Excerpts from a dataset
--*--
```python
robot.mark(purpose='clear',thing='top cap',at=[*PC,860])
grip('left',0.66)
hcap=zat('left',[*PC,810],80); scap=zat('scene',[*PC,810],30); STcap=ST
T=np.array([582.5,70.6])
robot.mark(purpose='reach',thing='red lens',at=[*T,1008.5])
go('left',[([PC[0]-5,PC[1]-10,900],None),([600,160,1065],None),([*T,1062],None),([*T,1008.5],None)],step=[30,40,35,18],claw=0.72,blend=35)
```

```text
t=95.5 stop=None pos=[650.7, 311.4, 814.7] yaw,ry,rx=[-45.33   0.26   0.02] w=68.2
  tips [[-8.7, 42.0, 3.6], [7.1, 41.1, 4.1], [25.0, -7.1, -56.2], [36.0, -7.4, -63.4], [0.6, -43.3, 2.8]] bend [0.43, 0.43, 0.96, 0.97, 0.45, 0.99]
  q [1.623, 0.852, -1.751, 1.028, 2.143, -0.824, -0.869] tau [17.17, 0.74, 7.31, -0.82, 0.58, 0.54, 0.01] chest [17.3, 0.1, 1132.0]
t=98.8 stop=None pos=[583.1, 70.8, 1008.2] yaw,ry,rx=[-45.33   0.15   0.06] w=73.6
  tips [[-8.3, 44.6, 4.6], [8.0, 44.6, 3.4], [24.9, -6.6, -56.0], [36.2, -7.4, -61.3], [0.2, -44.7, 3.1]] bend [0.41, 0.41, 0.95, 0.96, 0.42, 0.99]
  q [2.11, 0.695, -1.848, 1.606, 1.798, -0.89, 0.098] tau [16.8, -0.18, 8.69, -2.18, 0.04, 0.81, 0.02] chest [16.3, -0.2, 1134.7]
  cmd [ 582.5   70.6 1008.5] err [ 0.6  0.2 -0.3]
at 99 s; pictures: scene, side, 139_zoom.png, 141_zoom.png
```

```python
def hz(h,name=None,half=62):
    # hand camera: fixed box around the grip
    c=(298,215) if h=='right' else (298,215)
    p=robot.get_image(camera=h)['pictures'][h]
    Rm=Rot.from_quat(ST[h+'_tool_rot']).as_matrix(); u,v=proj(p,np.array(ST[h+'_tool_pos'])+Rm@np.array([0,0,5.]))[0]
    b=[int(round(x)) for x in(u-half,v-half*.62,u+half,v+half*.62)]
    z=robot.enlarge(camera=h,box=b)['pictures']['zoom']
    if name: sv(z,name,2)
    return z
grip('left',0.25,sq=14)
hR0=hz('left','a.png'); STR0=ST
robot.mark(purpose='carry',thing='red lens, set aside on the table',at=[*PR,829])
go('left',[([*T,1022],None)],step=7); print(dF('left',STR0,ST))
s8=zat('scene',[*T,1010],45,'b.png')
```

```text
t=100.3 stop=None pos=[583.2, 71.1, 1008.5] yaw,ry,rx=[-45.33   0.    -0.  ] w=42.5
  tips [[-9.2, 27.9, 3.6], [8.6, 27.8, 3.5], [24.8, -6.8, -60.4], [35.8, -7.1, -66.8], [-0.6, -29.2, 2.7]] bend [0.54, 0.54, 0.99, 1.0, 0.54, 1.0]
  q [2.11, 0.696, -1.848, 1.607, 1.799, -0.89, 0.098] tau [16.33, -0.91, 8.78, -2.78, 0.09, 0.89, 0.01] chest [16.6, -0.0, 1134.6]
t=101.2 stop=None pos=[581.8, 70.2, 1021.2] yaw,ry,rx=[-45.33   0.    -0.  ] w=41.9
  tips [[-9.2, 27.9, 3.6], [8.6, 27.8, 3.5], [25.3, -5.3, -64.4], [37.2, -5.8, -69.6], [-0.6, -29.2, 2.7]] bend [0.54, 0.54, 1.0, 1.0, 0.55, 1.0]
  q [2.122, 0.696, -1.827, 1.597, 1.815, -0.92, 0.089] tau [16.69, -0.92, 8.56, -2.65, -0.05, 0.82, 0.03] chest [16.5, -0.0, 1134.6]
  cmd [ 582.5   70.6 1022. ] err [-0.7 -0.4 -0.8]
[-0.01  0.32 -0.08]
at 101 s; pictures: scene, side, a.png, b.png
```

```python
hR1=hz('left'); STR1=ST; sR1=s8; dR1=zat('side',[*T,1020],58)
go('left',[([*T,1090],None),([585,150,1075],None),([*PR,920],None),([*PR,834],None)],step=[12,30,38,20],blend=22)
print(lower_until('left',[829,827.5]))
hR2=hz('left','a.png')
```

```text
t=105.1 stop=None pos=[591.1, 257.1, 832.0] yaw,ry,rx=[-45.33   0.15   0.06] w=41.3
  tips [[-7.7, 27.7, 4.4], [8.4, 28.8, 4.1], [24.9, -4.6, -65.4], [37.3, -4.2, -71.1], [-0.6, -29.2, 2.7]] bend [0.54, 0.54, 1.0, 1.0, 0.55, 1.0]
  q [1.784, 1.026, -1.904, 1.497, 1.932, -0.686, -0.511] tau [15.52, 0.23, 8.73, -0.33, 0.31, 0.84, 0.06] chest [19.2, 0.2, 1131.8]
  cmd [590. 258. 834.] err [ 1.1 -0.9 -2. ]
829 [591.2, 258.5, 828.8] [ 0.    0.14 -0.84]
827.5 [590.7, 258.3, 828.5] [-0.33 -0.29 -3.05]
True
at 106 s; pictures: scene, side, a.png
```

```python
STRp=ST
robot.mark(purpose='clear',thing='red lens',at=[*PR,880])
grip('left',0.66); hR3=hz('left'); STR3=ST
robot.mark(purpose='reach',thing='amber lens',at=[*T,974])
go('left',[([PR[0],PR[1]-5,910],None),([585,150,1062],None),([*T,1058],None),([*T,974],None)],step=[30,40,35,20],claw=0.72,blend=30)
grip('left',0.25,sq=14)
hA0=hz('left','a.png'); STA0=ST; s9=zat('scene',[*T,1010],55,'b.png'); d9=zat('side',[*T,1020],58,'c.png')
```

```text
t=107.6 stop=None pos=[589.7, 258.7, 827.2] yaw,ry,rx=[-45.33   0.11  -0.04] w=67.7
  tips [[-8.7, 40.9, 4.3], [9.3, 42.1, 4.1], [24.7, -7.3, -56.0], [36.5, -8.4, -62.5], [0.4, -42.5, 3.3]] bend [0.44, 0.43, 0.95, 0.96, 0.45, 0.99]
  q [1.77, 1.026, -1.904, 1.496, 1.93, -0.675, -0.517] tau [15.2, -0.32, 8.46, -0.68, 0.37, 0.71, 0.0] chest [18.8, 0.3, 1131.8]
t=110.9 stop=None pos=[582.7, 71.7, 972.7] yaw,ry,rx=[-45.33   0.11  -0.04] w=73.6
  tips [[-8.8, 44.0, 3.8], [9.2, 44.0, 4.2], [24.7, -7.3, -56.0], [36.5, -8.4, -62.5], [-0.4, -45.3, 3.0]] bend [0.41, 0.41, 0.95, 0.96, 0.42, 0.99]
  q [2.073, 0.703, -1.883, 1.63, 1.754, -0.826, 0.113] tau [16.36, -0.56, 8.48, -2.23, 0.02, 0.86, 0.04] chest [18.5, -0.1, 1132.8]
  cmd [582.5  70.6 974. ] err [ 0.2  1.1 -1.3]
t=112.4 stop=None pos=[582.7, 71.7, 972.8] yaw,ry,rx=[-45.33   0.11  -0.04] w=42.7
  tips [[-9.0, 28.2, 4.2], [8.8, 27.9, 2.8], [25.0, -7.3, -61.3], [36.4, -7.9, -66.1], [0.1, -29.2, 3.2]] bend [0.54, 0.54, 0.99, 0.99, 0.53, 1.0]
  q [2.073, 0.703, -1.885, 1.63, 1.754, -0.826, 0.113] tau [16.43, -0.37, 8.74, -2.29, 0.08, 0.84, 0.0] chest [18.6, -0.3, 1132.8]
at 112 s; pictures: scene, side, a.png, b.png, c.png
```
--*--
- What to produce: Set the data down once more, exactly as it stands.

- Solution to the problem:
```python
robot.mark(purpose='clear',thing='top cap',at=[*PC,860])
grip('left',0.66)
hcap=zat('left',[*PC,810],80); scap=zat('scene',[*PC,810],30); STcap=ST
T=np.array([582.5,70.6])
robot.mark(purpose='reach',thing='red lens',at=[*T,1008.5])
go('left',[([PC[0]-5,PC[1]-10,900],None),([600,160,1065],None),([*T,1062],None),([*T,1008.5],None)],step=[30,40,35,18],claw=0.72,blend=35)
```

```text
t=95.5 stop=None pos=[650.7, 311.4, 814.7] yaw,ry,rx=[-45.33   0.26   0.02] w=68.2
  tips [[-8.7, 42.0, 3.6], [7.1, 41.1, 4.1], [25.0, -7.1, -56.2], [36.0, -7.4, -63.4], [0.6, -43.3, 2.8]] bend [0.43, 0.43, 0.96, 0.97, 0.45, 0.99]
  q [1.623, 0.852, -1.751, 1.028, 2.143, -0.824, -0.869] tau [17.17, 0.74, 7.31, -0.82, 0.58, 0.54, 0.01] chest [17.3, 0.1, 1132.0]
t=98.8 stop=None pos=[583.1, 70.8, 1008.2] yaw,ry,rx=[-45.33   0.15   0.06] w=73.6
  tips [[-8.3, 44.6, 4.6], [8.0, 44.6, 3.4], [24.9, -6.6, -56.0], [36.2, -7.4, -61.3], [0.2, -44.7, 3.1]] bend [0.41, 0.41, 0.95, 0.96, 0.42, 0.99]
  q [2.11, 0.695, -1.848, 1.606, 1.798, -0.89, 0.098] tau [16.8, -0.18, 8.69, -2.18, 0.04, 0.81, 0.02] chest [16.3, -0.2, 1134.7]
  cmd [ 582.5   70.6 1008.5] err [ 0.6  0.2 -0.3]
at 99 s; pictures: scene, side, 139_zoom.png, 141_zoom.png
```

```python
def hz(h,name=None,half=62):
    # hand camera: fixed box around the grip
    c=(298,215) if h=='right' else (298,215)
    p=robot.get_image(camera=h)['pictures'][h]
    Rm=Rot.from_quat(ST[h+'_tool_rot']).as_matrix(); u,v=proj(p,np.array(ST[h+'_tool_pos'])+Rm@np.array([0,0,5.]))[0]
    b=[int(round(x)) for x in(u-half,v-half*.62,u+half,v+half*.62)]
    z=robot.enlarge(camera=h,box=b)['pictures']['zoom']
    if name: sv(z,name,2)
    return z
grip('left',0.25,sq=14)
hR0=hz('left','a.png'); STR0=ST
robot.mark(purpose='carry',thing='red lens, set aside on the table',at=[*PR,829])
go('left',[([*T,1022],None)],step=7); print(dF('left',STR0,ST))
s8=zat('scene',[*T,1010],45,'b.png')
```

```text
t=100.3 stop=None pos=[583.2, 71.1, 1008.5] yaw,ry,rx=[-45.33   0.    -0.  ] w=42.5
  tips [[-9.2, 27.9, 3.6], [8.6, 27.8, 3.5], [24.8, -6.8, -60.4], [35.8, -7.1, -66.8], [-0.6, -29.2, 2.7]] bend [0.54, 0.54, 0.99, 1.0, 0.54, 1.0]
  q [2.11, 0.696, -1.848, 1.607, 1.799, -0.89, 0.098] tau [16.33, -0.91, 8.78, -2.78, 0.09, 0.89, 0.01] chest [16.6, -0.0, 1134.6]
t=101.2 stop=None pos=[581.8, 70.2, 1021.2] yaw,ry,rx=[-45.33   0.    -0.  ] w=41.9
  tips [[-9.2, 27.9, 3.6], [8.6, 27.8, 3.5], [25.3, -5.3, -64.4], [37.2, -5.8, -69.6], [-0.6, -29.2, 2.7]] bend [0.54, 0.54, 1.0, 1.0, 0.55, 1.0]
  q [2.122, 0.696, -1.827, 1.597, 1.815, -0.92, 0.089] tau [16.69, -0.92, 8.56, -2.65, -0.05, 0.82, 0.03] chest [16.5, -0.0, 1134.6]
  cmd [ 582.5   70.6 1022. ] err [-0.7 -0.4 -0.8]
[-0.01  0.32 -0.08]
at 101 s; pictures: scene, side, a.png, b.png
```

```python
hR1=hz('left'); STR1=ST; sR1=s8; dR1=zat('side',[*T,1020],58)
go('left',[([*T,1090],None),([585,150,1075],None),([*PR,920],None),([*PR,834],None)],step=[12,30,38,20],blend=22)
print(lower_until('left',[829,827.5]))
hR2=hz('left','a.png')
```

```text
t=105.1 stop=None pos=[591.1, 257.1, 832.0] yaw,ry,rx=[-45.33   0.15   0.06] w=41.3
  tips [[-7.7, 27.7, 4.4], [8.4, 28.8, 4.1], [24.9, -4.6, -65.4], [37.3, -4.2, -71.1], [-0.6, -29.2, 2.7]] bend [0.54, 0.54, 1.0, 1.0, 0.55, 1.0]
  q [1.784, 1.026, -1.904, 1.497, 1.932, -0.686, -0.511] tau [15.52, 0.23, 8.73, -0.33, 0.31, 0.84, 0.06] chest [19.2, 0.2, 1131.8]
  cmd [590. 258. 834.] err [ 1.1 -0.9 -2. ]
829 [591.2, 258.5, 828.8] [ 0.    0.14 -0.84]
827.5 [590.7, 258.3, 828.5] [-0.33 -0.29 -3.05]
True
at 106 s; pictures: scene, side, a.png
```

```python
STRp=ST
robot.mark(purpose='clear',thing='red lens',at=[*PR,880])
grip('left',0.66); hR3=hz('left'); STR3=ST
robot.mark(purpose='reach',thing='amber lens',at=[*T,974])
go('left',[([PR[0],PR[1]-5,910],None),([585,150,1062],None),([*T,1058],None),([*T,974],None)],step=[30,40,35,20],claw=0.72,blend=30)
grip('left',0.25,sq=14)
hA0=hz('left','a.png'); STA0=ST; s9=zat('scene',[*T,1010],55,'b.png'); d9=zat('side',[*T,1020],58,'c.png')
```

```text
t=107.6 stop=None pos=[589.7, 258.7, 827.2] yaw,ry,rx=[-45.33   0.11  -0.04] w=67.7
  tips [[-8.7, 40.9, 4.3], [9.3, 42.1, 4.1], [24.7, -7.3, -56.0], [36.5, -8.4, -62.5], [0.4, -42.5, 3.3]] bend [0.44, 0.43, 0.95, 0.96, 0.45, 0.99]
  q [1.77, 1.026, -1.904, 1.496, 1.93, -0.675, -0.517] tau [15.2, -0.32, 8.46, -0.68, 0.37, 0.71, 0.0] chest [18.8, 0.3, 1131.8]
t=110.9 stop=None pos=[582.7, 71.7, 972.7] yaw,ry,rx=[-45.33   0.11  -0.04] w=73.6
  tips [[-8.8, 44.0, 3.8], [9.2, 44.0, 4.2], [24.7, -7.3, -56.0], [36.5, -8.4, -62.5], [-0.4, -45.3, 3.0]] bend [0.41, 0.41, 0.95, 0.96, 0.42, 0.99]
  q [2.073, 0.703, -1.883, 1.63, 1.754, -0.826, 0.113] tau [16.36, -0.56, 8.48, -2.23, 0.02, 0.86, 0.04] chest [18.5, -0.1, 1132.8]
  cmd [582.5  70.6 974. ] err [ 0.2  1.1 -1.3]
t=112.4 stop=None pos=[582.7, 71.7, 972.8] yaw,ry,rx=[-45.33   0.11  -0.04] w=42.7
  tips [[-9.0, 28.2, 4.2], [8.8, 27.9, 2.8], [25.0, -7.3, -61.3], [36.4, -7.9, -66.1], [0.1, -29.2, 3.2]] bend [0.54, 0.54, 0.99, 0.99, 0.53, 1.0]
  q [2.073, 0.703, -1.885, 1.63, 1.754, -0.826, 0.113] tau [16.43, -0.37, 8.74, -2.29, 0.08, 0.84, 0.0] chest [18.6, -0.3, 1132.8]
at 112 s; pictures: scene, side, a.png, b.png, c.png
```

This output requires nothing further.